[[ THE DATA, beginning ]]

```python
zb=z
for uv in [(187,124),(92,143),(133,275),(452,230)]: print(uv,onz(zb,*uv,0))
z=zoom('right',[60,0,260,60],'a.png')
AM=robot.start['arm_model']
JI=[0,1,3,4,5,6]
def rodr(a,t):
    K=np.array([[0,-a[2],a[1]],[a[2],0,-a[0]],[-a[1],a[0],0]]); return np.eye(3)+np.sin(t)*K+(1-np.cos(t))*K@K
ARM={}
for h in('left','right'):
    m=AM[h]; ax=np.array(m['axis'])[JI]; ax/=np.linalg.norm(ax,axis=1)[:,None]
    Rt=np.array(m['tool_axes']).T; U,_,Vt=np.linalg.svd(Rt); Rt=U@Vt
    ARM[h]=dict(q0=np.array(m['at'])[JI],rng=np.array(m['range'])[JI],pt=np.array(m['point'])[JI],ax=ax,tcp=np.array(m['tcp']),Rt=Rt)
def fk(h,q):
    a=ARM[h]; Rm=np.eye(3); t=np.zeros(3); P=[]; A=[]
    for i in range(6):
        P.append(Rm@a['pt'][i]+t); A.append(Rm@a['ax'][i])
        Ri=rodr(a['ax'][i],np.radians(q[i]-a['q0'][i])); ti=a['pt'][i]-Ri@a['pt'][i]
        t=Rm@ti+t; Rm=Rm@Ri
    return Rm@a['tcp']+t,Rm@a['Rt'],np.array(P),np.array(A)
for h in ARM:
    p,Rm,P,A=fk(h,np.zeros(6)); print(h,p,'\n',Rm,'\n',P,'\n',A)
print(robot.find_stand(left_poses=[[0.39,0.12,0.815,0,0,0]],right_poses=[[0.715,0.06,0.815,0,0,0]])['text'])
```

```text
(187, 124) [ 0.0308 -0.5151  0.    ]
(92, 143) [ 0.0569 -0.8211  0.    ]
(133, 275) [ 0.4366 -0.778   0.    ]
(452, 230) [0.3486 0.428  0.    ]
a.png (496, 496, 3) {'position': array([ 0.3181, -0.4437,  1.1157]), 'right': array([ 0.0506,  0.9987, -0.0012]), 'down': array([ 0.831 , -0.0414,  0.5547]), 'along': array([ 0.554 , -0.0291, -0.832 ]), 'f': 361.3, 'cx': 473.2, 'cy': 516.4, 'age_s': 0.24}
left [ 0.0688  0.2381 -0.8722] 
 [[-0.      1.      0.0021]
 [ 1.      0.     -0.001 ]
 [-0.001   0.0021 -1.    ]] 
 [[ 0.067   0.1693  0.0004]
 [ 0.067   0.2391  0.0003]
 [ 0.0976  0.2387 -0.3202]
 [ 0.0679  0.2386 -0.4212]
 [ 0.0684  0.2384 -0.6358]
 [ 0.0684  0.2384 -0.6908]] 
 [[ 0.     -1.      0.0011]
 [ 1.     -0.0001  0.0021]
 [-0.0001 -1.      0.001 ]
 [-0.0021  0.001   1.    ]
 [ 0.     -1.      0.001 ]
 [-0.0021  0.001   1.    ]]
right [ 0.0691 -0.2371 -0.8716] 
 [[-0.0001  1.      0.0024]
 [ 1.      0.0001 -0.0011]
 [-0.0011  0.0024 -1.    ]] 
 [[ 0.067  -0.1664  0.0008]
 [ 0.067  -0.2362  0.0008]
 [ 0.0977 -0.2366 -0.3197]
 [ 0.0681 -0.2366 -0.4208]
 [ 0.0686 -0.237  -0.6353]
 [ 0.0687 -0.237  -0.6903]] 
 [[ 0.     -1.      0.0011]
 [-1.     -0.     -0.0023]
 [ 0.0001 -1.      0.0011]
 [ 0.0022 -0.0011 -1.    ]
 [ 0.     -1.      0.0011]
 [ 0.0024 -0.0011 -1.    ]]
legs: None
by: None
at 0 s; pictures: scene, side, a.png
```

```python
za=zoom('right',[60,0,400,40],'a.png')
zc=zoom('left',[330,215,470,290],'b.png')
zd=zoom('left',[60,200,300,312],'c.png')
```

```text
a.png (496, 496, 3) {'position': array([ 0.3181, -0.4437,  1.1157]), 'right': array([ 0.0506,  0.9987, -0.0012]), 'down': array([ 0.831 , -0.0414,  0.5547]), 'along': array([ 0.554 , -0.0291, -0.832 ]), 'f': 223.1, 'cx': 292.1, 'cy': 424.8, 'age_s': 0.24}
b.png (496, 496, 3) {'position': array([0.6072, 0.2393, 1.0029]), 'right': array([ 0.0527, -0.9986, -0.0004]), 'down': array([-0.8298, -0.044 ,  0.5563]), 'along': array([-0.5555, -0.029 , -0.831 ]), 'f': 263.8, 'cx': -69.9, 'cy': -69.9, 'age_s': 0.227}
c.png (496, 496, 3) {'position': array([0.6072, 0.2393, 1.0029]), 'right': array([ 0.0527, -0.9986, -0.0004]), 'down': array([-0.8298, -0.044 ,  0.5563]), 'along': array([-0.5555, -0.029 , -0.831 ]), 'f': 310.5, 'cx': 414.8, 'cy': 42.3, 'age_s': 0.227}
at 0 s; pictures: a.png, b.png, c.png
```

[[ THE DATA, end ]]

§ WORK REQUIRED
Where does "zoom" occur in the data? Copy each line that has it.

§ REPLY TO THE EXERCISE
z=zoom('right',[60,0,260,60],'a.png')
za=zoom('right',[60,0,400,40],'a.png')
zc=zoom('left',[330,215,470,290],'b.png')
zd=zoom('left',[60,200,300,312],'c.png')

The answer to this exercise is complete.